Resumen ejecutivo. En América Latina, la adopción de inteligencia artificial corre más rápido que el retorno: solo el 23% de las organizaciones de la región obtiene valor económico medible de la IA generativa; de hecho, seis de cada diez PYMES no obtiene ninguno.[1] Esa distancia —la brecha de valor— no se cierra comprando más herramientas, sino integrando la IA en el sistema donde realmente ocurre la operación: el ERP. Para las PYMES mexicanas, con su marcada preferencia por el software de código abierto, un ERP abierto como Odoo es el puente más corto entre "estamos probando IA" y "la IA nos dio retorno".

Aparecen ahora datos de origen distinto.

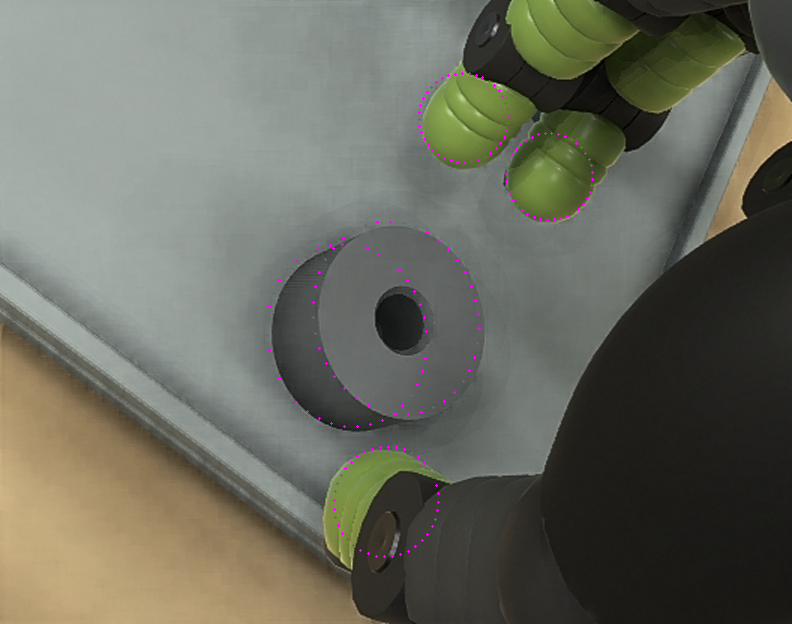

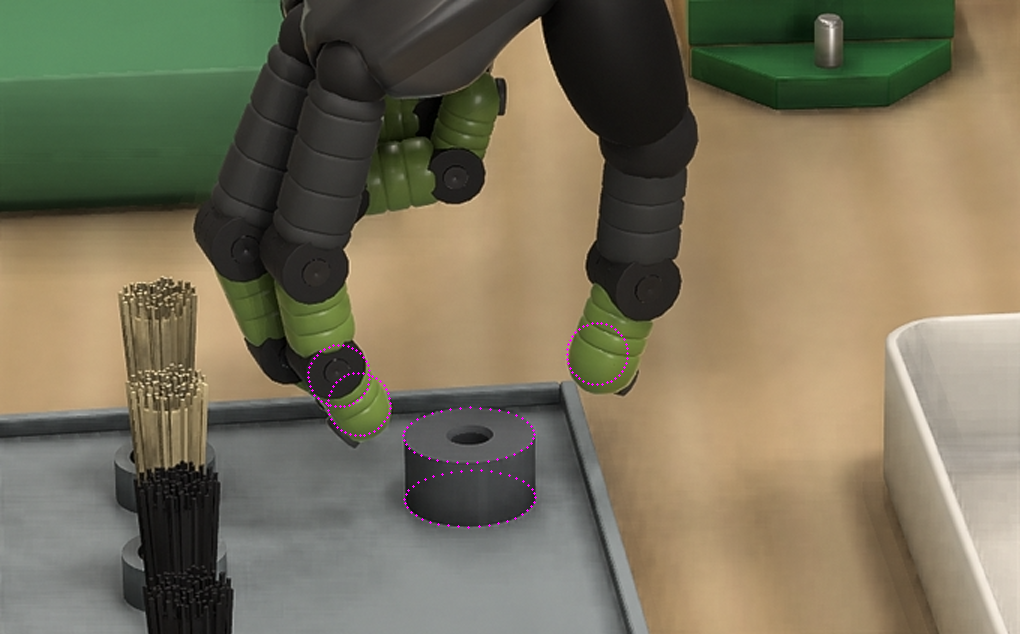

Casi cualquier reporte de 2025–2026 confirma el mismo titular: la IA crece en la región. El mercado latinoamericano de inteligencia artificial pasó de unos USD 29.5 mil millones en 2025 a una proyección de USD 40.5 mil millones en 2026.[2] El entusiasmo es real y el dinero también.
El problema aparece al medir resultados. Según el informe Latin America in the Intelligent Age, del Foro Económico Mundial junto con McKinsey, apenas el 23% de las organizaciones de la región genera valor económico medible con la IA generativa; de hecho, seis de cada diez PYMES no obtiene ninguno.[1] Dicho de otro modo: capturar valor con la IA sigue siendo la excepción, no la regla.